Se il cash flow operazionale è negativo indica un fabbisogno, quindi tanto più esso sarà negativo tanto più
l'azienda non sarà sana, visto che nelle aziende sane i mezzi di copertura superano i fabbisogni.
Per concludere un'azienda sana avrà il saldo nella prima parte del quadro generale dei movimenti monetari,
quindi nella sezione fabbisogni, mentre un'azienda che non è sana, cioè che ha fabbisogni finanziari
maggiori dei mezzi di copertura, avrà il saldo nella seconda parte del quadro, quindi nella sezione mezzi di
copertura. Grazie a questo quadro è possibile calcolare un indice aziendale importante: il GAF. 

Il GAF, cioè il grado di autonomia finanziaria di un'azienda, è dato dal rapporto tra cash flow (sia positivo
che negativo), pagamento dei dividendi e realizzo degli investimenti / investimenti (tecnici e finanziari) e
rimborso dei prestiti. Questi quozienti esprimono la capacità dell'azienda di operare in relativa
indipendenza dai creditori, cioè indicano la capacità di generare mezzi all'interno dell'azienda senza dover
ricorrere a fonti esterne (oggi le aziende sono perlopiù dipendenti dal mercato dei capitali); per certi versi
questi quozienti indicano la capacità di indebitamento. Più è alto il rapporto tra questi fattori maggiore sarà
la possibilità dell'autosufficienza finanziaria.
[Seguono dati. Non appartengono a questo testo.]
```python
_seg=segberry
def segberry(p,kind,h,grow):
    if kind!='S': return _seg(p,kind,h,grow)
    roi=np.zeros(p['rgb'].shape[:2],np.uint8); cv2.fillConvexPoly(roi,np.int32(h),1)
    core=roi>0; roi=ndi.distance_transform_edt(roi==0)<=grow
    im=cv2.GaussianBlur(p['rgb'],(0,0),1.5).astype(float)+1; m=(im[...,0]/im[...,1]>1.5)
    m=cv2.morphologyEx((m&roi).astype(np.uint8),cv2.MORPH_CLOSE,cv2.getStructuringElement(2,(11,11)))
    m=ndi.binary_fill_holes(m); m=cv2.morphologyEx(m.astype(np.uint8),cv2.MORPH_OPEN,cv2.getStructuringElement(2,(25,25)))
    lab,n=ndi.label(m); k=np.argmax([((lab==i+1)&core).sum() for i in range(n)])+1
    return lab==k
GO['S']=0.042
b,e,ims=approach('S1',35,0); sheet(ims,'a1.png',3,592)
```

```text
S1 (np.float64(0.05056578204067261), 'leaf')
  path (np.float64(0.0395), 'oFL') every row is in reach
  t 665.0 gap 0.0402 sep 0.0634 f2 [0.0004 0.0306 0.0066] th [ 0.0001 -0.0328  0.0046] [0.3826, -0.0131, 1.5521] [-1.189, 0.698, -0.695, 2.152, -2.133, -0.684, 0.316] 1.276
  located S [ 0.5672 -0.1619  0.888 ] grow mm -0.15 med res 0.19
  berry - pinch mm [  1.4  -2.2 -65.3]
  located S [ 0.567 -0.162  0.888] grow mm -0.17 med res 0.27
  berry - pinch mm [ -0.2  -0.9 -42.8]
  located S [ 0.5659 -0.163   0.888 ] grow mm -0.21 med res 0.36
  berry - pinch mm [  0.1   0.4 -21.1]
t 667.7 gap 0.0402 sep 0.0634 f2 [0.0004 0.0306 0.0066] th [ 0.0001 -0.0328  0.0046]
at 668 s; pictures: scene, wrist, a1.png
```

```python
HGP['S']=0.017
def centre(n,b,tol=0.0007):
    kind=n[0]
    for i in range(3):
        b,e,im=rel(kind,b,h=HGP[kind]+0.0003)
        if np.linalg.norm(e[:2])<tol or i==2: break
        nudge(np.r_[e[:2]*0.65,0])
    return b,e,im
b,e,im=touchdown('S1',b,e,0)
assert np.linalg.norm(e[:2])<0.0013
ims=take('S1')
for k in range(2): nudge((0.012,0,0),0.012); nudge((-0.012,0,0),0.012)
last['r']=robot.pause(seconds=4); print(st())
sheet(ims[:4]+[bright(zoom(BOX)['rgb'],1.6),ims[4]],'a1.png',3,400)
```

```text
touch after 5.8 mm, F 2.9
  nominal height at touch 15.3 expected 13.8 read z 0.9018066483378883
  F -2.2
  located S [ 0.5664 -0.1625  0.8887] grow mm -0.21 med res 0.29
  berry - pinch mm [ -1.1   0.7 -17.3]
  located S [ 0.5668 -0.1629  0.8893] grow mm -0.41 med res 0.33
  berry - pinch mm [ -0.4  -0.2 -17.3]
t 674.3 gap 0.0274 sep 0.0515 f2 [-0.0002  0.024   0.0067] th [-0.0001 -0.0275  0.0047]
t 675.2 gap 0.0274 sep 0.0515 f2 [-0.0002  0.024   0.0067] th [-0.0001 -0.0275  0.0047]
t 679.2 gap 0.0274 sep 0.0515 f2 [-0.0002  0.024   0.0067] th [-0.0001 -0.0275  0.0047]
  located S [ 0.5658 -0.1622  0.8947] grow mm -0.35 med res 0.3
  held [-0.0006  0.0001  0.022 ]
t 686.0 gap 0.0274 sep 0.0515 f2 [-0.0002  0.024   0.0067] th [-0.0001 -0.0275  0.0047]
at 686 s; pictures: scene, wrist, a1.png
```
Un'azienda però non deve puntare all'autosufficienza
finanziaria, bensì all'autonomia finanziaria, cioè deve cercare di ricorrere il meno possibile a fonti di terzi
(se si è indipendenti da terzi si è autosufficienti).
Grazie allo stato patrimoniale siamo in grado di capire se l'azienda è ricorsa all'autofinanziamento e ce ne
accorgiamo quando:

 le fonti di finanziamento diminuiscono nell'avere del conto, senza però alterare i finanziamenti nel
dare del conto;
 gli investimenti crescono o rimangono inalterati nel dare del conto e le fonti esterne diminuiscono
o rimangono uguali nell'avere del conto: ciò significa che lo stock degli investimenti aumenterà per
effetto dell'autofinanziamento.

Il ROE e il ROI
Oltre al cash flow è importante calcolare il ROE (return in equity), cioè il tasso di rendimento del capitale
proprio, che si ottiene dividendo il reddito netto e il capitale proprio, e il ROI (return on investiment), cioè il
tasso di rendimento del capitale investito, che si ottiene dividendo il reddito operativo e il capitale
investito. Il primo è importante perché tramite esso possiamo conoscere la redditività del capitale:
solitamente il capitale di credito risulta avere redditività maggiore rispetto al capitale proprio, motivo per il
quale oggi si parla di uso improprio del capitale o meglio di sottocapitalizzazione delle aziende.
Il secondo invece è importante perché, se confrontato con il tasso di interesse (i = oneri finanziari o
interessi passivi/investimento), è possibile capire se l’azienda possa indebitarsi (ROI ≥ i) oppure no (ROI < i).